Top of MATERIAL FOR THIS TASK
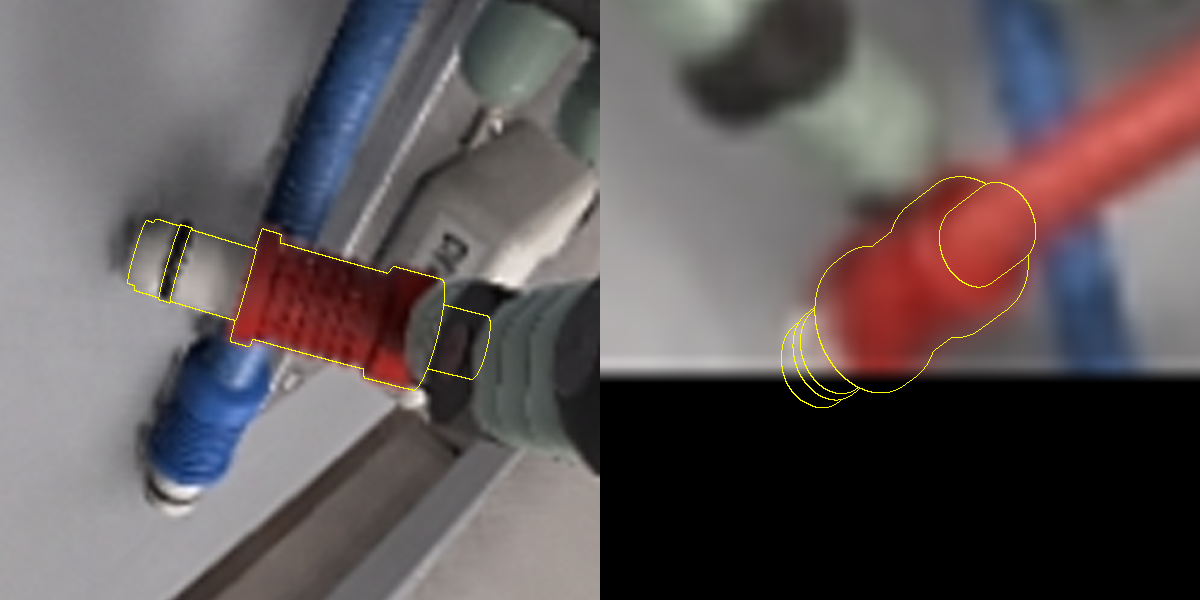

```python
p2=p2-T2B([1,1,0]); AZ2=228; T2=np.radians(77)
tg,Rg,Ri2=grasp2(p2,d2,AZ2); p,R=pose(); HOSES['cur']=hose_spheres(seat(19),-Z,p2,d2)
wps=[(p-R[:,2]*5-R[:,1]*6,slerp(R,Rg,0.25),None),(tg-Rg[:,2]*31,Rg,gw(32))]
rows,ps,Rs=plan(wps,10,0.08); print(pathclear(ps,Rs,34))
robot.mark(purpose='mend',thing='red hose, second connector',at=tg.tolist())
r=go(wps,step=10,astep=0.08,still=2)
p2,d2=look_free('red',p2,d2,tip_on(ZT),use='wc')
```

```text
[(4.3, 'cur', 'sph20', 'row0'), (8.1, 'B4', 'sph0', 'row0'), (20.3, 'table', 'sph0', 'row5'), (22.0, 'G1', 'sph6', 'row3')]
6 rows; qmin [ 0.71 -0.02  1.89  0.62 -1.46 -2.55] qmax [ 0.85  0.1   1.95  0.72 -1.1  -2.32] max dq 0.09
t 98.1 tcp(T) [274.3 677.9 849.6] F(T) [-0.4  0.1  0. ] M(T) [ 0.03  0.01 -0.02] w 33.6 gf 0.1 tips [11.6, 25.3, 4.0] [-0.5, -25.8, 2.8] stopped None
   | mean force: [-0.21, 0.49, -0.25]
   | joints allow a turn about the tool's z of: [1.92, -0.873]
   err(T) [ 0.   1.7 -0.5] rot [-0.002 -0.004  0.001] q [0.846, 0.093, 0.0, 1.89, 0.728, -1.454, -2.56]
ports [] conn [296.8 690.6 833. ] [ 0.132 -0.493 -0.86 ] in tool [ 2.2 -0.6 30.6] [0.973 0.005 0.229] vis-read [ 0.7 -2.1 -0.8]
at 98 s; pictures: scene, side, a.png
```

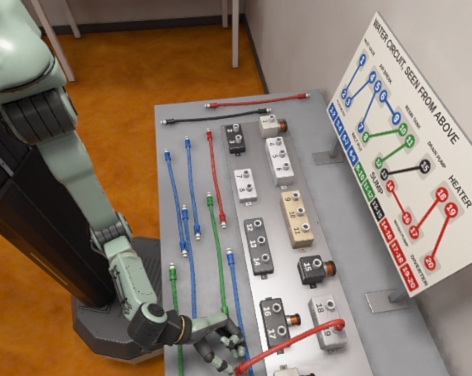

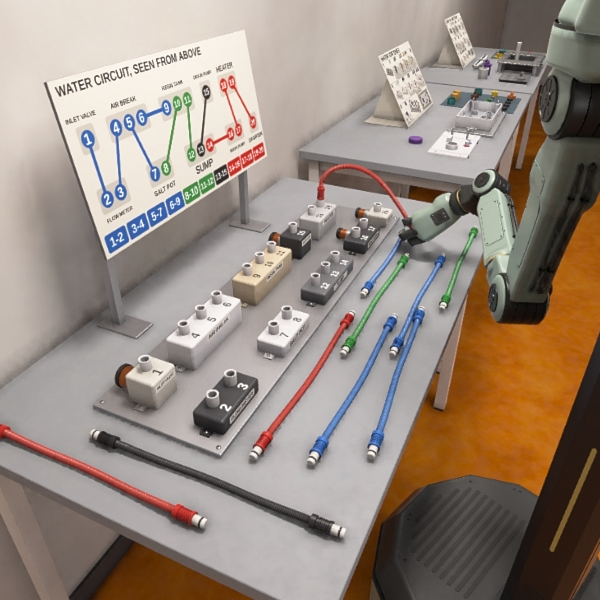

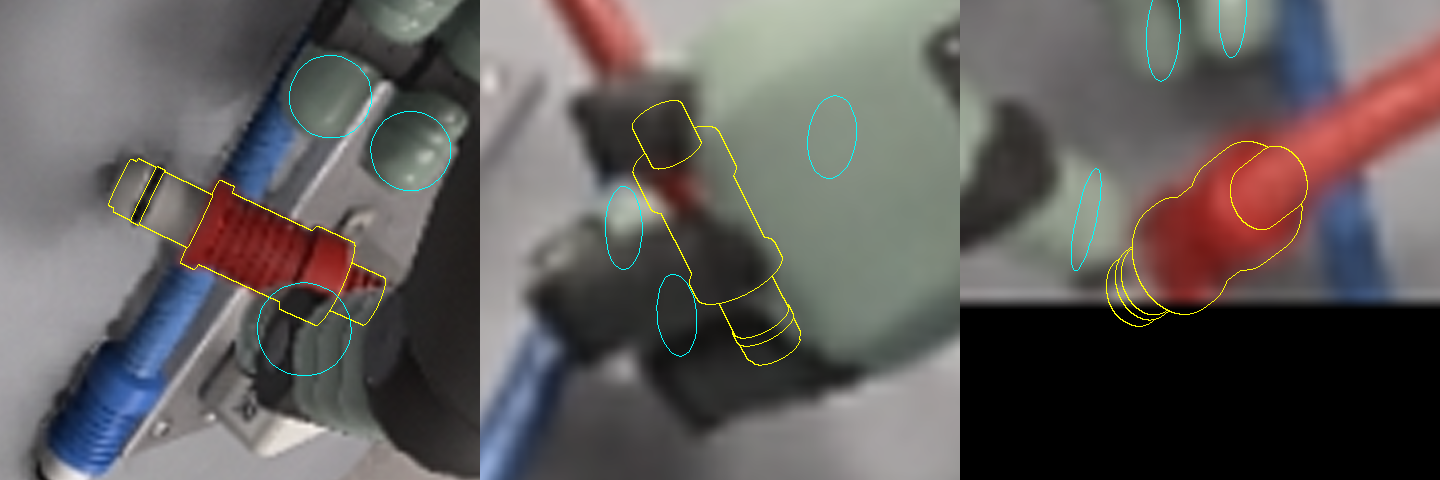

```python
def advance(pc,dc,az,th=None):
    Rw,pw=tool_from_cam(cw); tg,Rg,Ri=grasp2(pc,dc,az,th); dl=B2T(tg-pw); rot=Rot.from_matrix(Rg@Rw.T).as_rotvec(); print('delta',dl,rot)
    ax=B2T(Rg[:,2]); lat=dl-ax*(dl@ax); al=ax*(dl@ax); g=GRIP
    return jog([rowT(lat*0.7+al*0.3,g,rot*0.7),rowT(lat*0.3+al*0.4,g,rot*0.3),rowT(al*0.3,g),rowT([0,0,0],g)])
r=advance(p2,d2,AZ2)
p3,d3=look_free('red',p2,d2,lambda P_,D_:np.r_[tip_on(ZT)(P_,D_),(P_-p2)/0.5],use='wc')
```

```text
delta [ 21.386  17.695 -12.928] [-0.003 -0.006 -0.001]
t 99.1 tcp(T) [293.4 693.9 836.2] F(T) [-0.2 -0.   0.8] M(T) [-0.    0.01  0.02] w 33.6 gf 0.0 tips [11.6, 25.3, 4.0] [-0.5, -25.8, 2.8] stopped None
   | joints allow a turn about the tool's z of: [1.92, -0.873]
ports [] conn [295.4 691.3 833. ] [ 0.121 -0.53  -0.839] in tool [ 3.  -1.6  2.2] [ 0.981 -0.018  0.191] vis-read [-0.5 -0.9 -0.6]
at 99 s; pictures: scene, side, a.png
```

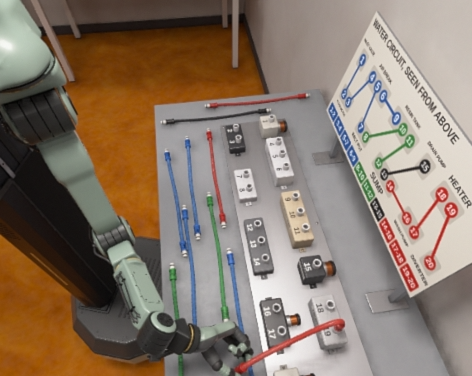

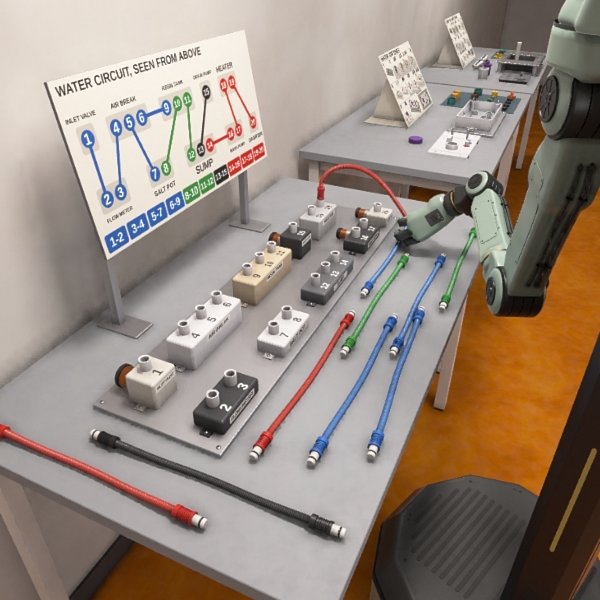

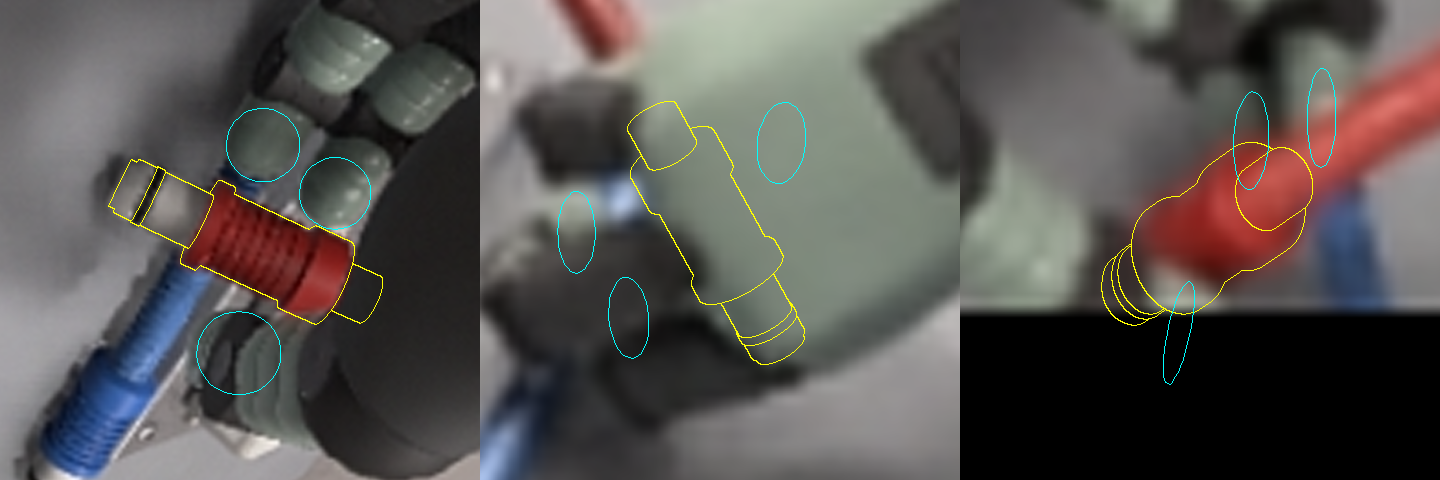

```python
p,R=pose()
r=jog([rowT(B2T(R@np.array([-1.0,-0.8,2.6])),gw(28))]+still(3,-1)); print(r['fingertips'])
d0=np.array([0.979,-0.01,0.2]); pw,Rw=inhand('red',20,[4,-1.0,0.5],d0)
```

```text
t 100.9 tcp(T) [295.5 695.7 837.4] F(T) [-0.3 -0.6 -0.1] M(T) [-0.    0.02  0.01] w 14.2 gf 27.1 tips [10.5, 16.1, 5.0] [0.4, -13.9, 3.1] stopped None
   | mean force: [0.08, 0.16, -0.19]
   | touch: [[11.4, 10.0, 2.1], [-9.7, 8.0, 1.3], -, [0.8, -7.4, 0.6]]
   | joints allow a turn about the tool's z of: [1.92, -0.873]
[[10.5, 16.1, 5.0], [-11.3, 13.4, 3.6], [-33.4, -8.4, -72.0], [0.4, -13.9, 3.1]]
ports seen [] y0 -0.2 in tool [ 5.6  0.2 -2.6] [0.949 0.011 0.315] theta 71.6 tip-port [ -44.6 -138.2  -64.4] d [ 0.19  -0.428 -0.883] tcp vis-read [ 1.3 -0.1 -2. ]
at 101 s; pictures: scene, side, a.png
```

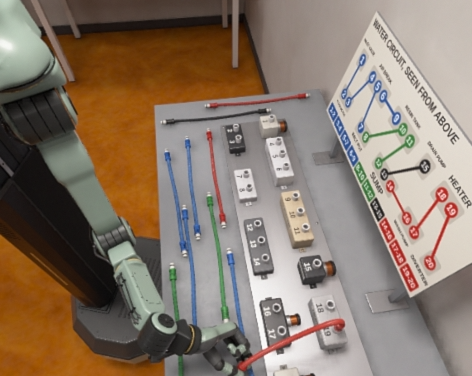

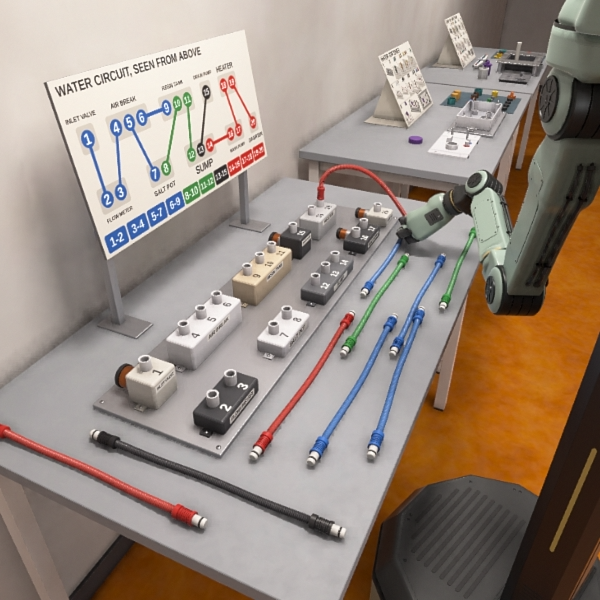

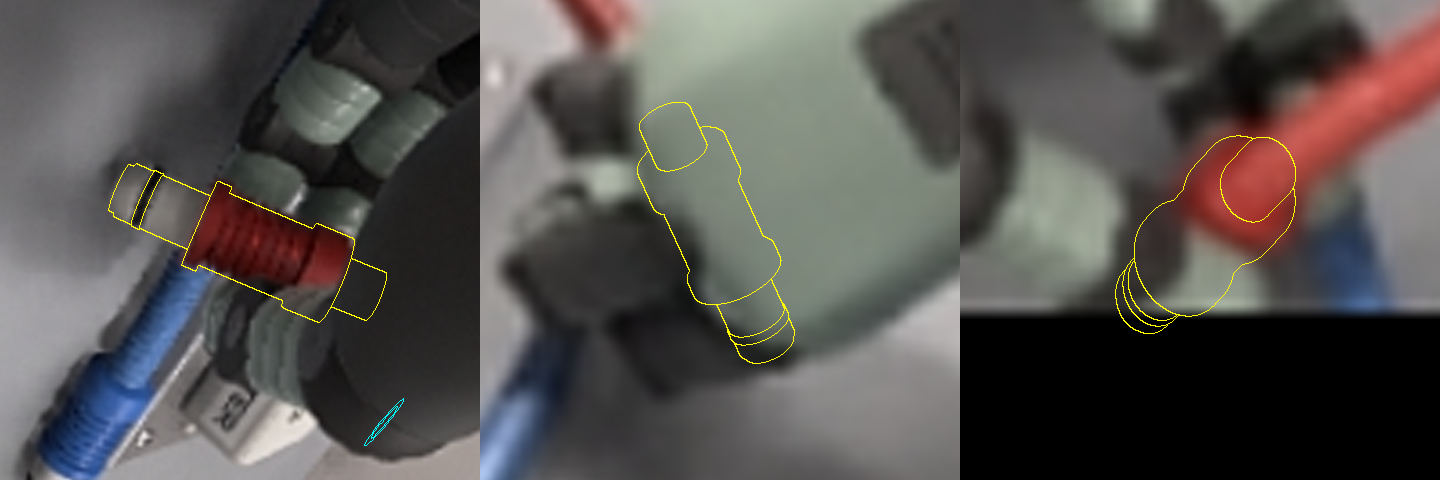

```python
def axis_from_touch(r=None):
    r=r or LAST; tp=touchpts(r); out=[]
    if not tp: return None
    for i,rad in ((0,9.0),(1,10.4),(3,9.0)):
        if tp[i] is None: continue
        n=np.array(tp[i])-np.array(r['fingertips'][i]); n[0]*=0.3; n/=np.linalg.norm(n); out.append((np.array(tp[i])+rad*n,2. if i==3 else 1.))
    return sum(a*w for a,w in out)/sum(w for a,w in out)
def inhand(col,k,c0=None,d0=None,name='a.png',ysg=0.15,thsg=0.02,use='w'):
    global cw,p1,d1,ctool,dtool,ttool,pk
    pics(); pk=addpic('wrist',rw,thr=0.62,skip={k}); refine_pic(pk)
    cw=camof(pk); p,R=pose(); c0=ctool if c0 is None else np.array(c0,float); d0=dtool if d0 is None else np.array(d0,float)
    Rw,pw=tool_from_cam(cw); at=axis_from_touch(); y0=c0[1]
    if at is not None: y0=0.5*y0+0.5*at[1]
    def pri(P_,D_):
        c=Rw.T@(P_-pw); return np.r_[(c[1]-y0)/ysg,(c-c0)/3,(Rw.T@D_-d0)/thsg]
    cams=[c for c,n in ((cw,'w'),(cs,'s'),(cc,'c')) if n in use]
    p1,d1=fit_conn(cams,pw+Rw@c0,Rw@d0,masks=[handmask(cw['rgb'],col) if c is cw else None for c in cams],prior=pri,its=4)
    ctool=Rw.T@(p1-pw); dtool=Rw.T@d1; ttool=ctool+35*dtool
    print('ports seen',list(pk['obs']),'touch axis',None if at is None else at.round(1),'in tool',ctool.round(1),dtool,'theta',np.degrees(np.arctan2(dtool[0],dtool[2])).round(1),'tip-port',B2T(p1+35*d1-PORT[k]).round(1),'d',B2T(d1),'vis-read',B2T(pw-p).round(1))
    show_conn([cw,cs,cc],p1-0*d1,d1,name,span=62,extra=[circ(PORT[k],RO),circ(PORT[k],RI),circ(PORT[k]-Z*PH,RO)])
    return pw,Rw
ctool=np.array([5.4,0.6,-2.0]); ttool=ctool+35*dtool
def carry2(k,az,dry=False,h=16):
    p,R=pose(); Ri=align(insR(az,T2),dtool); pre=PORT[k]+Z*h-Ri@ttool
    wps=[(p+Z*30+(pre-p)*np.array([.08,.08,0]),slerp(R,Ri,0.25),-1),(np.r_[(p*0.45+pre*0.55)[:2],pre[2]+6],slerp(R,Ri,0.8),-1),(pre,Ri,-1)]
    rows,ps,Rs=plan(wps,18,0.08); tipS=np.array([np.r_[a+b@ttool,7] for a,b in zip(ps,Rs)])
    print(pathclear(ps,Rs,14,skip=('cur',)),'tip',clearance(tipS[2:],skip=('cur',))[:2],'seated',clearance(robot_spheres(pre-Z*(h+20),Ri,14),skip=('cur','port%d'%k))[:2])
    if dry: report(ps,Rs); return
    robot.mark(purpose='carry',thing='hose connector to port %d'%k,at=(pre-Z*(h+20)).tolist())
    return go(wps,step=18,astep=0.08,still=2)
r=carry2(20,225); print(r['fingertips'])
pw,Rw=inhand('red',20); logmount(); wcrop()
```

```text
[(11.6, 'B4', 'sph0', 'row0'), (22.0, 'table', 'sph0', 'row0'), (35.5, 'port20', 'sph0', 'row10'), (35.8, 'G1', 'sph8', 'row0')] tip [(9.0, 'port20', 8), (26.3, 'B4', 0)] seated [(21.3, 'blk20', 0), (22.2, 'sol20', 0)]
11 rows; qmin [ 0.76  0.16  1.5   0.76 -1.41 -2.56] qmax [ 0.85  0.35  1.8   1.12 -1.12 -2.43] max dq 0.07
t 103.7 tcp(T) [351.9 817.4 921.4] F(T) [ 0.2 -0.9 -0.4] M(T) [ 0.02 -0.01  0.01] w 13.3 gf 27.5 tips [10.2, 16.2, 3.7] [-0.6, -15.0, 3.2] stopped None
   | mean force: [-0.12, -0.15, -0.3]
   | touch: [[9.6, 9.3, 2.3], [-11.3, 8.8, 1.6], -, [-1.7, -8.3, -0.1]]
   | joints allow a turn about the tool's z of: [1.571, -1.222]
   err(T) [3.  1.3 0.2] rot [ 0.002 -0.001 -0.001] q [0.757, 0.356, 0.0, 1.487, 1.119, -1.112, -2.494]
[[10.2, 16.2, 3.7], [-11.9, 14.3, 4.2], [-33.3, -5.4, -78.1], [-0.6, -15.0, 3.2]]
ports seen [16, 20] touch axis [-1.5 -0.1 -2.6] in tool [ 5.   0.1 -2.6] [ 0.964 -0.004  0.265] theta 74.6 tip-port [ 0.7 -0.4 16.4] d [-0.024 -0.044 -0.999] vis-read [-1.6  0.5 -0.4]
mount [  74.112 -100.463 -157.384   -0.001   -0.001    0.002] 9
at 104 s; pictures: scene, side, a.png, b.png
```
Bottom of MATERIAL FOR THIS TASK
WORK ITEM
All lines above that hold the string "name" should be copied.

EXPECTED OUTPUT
def inhand(col,k,c0=None,d0=None,name='a.png',ysg=0.15,thsg=0.02,use='w'):
    show_conn([cw,cs,cc],p1-0*d1,d1,name,span=62,extra=[circ(PORT[k],RO),circ(PORT[k],RI),circ(PORT[k]-Z*PH,RO)])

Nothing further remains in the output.